This disclosure relates generally to the field of chemical treatment of hydrocarbon producing wells. More specifically, the disclosure relates to methods for performing chemical treatment involving injection of chemicals into a well.

BACKGROUND OF THE INVENTION

Properties of a near wellbore area largely determine performance of a particular well, specifically a rate of hydrocarbon recovery and well operation costs. A term “properties of a near wellbore area” refers in this application to porosity and permeability of a near wellbore area. The properties of a near wellbore area can be altered by but not limited to drilling and completion fluids, precipitation products and fines migrating from a formation to a borehole. Modification of the properties of a near wellbore area can be required on a stage of starting of well operation as well as during well operation. One of approaches to modify the properties of a near wellbore area is based on injection of treatment fluids with chemically reactive agents to a well. Chemistry of oil bearing rock, damage and reservoir fluids can be too complex and hence the choice of a treatment fluid in each particular case is far from obvious. Terms “acid treatment”, “acidizing” and “matrix treatment” can be used interchangeably in this invention and refer to a stimulation technique based on injection of solution of acid or acid mixtures to a near wellbore area. Such a technique influences on the properties of a near wellbore area by means of dissolution of a rock and/or damage or precipitation of products resulted from interaction between the treatment fluid and constituents of the near wellbore area (rock minerals, damage, hydrocarbons etc.).

In spite of progress achieved in acidizing technique there are still a lot of uncertainties regarding influence of treatment fluids on the properties of a near wellbore area. To minimize a risk to reduce the efficiency of a well, the matrix treatment should be accurately optimized for a particular well. For this purpose laboratory experiments such as solubility tests, petrographic and petrophysic studies and core flow tests are generally used (see, for example, H. O. McLeod. Matrix Acidizing, Journal of Petroleum Technology, 1984, pp. 2055-2069).

The solubility tests are performed to evaluate an amount of minerals dissolved by an acid. The petrographic study is conducted to determine a mineralogy of a rock, cementing minerals and clay fines, porosity types, grain size and location of pores. The petrophysic studies involve determination of porosity and permeability of a rock. The core flow tests performed under reservoir pressure temperature conditions are required to evaluate the effects of fluids injected into sandstone formations. Significant drawback of such an approach is that laboratory tests are destructive, which means that tests cannot be repeated on the same rock sample under the same condition.

Alternative approach involves the use of modeling the effect of the matrix treatment (see, for example, S. Ali et al., Virtual Testing: The Key to Stimulating Process, Oilfield Review, 2004, v. 16, pp. 58-68).
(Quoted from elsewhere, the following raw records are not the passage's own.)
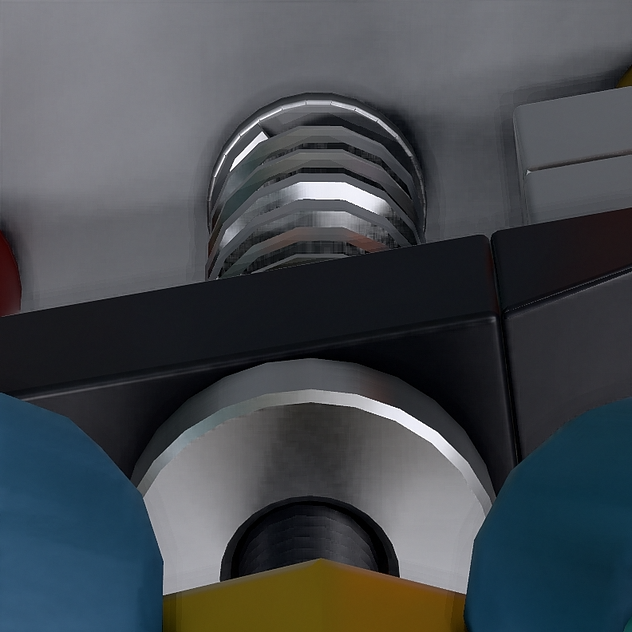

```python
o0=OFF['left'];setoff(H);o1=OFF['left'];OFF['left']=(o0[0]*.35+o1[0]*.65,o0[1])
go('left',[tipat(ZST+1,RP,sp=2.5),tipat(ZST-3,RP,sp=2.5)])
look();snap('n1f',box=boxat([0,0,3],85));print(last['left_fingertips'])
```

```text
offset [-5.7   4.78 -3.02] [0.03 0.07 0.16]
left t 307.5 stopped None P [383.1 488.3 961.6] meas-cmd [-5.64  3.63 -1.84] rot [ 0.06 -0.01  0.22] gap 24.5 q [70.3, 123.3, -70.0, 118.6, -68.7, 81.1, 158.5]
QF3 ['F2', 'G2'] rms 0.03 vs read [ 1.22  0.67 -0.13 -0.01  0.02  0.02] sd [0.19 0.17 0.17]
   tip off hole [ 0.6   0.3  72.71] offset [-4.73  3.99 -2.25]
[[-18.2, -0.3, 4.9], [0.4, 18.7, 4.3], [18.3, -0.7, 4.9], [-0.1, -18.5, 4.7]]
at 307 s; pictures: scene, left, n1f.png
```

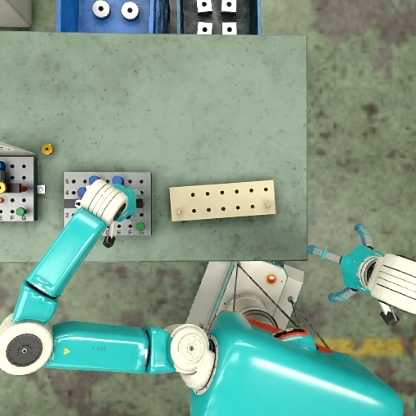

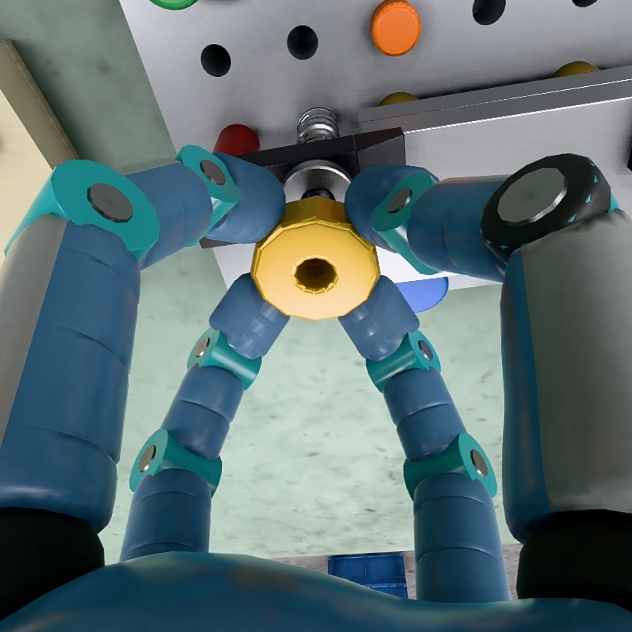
Such simulators provide modeling of chemical reactions and indication of the amount of dissolution and precipitation of mineral species. However modeling is performed on a macroscale and information about the structure of pores and distribution of the minerals enters the model as a set of effective cumulative parameters.

It should be noted that performance of the matrix treatment is significantly determined by nano- and microscale properties of a rock, by location of minerals relative to a path of injected fluid and of course, by compatibility of treatment fluids with reservoir fluids. These aspects should be taken into account in the procedure of matrix treatment optimization.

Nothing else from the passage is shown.